Do you have any ideas?
Thanks in advance.
(Edit: more details on this)
We create the JAXBContext in this way:
ClassLoader classLoader = new JAXBServiceClassLoader(getParentClassLoader(),
Collections.unmodifiableMap(objectFactories));
context = JAXBContext.newInstance(contextPath.toString(), classLoader);
where contextPath is a String that contains all our object factories separated by ':', and the JAXBServiceClassLoader is:
private static final class JAXBServiceClassLoader extends ClassLoader
{
@NotNull
private final Map<String, Object> objectFactories;
private JAXBServiceClassLoader(@NotNull ClassLoader parent, @NotNull Map<String, Object> objectFactories)
{
super(parent);
this.objectFactories = objectFactories;
}
@Override
public Class<?> loadClass(String name) throws ClassNotFoundException
{
Class<?> ret;
try
{
ret = super.loadClass(name);
}
catch (ClassNotFoundException e)
{
Object objectFactory = objectFactories.get(name);
if (objectFactory != null)
{
ret = objectFactory.getClass();
}
else
{
throw new ClassNotFoundException(name + " class not found");
}
}
return ret;
}
}
(Edit: after Aaron's post)
I've been debugging all the internals of JAXBContextImpl and the thing is that the JAXBContextImpl is trying to get the type info from our ObjectFactory classes, which is wrong.
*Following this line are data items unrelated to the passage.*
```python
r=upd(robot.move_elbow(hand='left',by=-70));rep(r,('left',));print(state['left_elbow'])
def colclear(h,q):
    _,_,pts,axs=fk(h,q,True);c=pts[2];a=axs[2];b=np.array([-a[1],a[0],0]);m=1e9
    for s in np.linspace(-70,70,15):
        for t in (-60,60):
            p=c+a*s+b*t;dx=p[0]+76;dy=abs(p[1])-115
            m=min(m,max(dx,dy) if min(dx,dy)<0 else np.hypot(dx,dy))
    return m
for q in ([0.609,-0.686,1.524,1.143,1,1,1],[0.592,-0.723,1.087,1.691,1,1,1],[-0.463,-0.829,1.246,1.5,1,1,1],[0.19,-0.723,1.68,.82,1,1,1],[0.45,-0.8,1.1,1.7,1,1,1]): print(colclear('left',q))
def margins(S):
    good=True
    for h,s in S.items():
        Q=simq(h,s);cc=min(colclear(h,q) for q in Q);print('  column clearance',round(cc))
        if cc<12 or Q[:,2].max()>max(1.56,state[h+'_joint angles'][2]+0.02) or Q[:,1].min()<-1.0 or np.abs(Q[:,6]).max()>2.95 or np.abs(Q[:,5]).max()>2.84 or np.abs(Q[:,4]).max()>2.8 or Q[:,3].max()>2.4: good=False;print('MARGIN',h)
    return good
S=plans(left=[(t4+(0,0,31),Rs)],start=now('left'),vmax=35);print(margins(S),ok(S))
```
In fact, in com.sun.xml.internal.bind.v2.model.impl.ModelBuilder:314, the getClassAnnotation() call returns null but when I see the instance I can see the annotation XmlRegistry.
The thing is that, at that point XmlRegistry.class.getClassLoader() returns null, but if I run ((Class)c).getAnnotations()[0].annotationType().getClassLoader() it returns the classLoader of the OSGi bundle "lib.jaxb" that contains my JAXB jars, which is correct.
So, I guess that we are loading at the same time two different versions of XmlRegistry, one from the JDK and the other one from JAXB 2.2.4 jars. The question is: why?
And, even more, instead of loading all those com.sun.xml.internal.* classes (like JAXBContextImpl), shouldn't be loading and executing com.sun.xml.bind.v2.runtime.JAXBContextImpl from JAXB jars? During the debug process I can see that it's doing some stuff with reflection but I don't understand why is doing that.
We finally found a solution for this.
From the JAXB documentation (Discovery of JAXB implementation section):
http://jaxb.java.net/nonav/2.2.4-1/docs/api/javax/xml/bind/JAXBContext.html
We tried to add a resource in META-INF/services/javax.xml.bind.JAXBContext in order to enforce the use of com.sun.xml.bind.v2.ContextFactory instead of Sun's internal factory. That didn't work, probably because we are using an OSGi bundle.
Anyway, as we are using our own classloader, we override the getResourceAsStream() method, that is called from ContextFinder:343:
@Override
public InputStream getResourceAsStream(String name)
{
if (name!=null && name.equals("META-INF/services/javax.xml.bind.JAXBContext"))
{
return new ByteArrayInputStream("com.sun.xml.bind.v2.ContextFactory".getBytes());
}
return super.getResourceAsStream(name);
}
This is not the prettiest solution but it works for us. And that classloader is used only when we create the JAXBContext, it should be fine.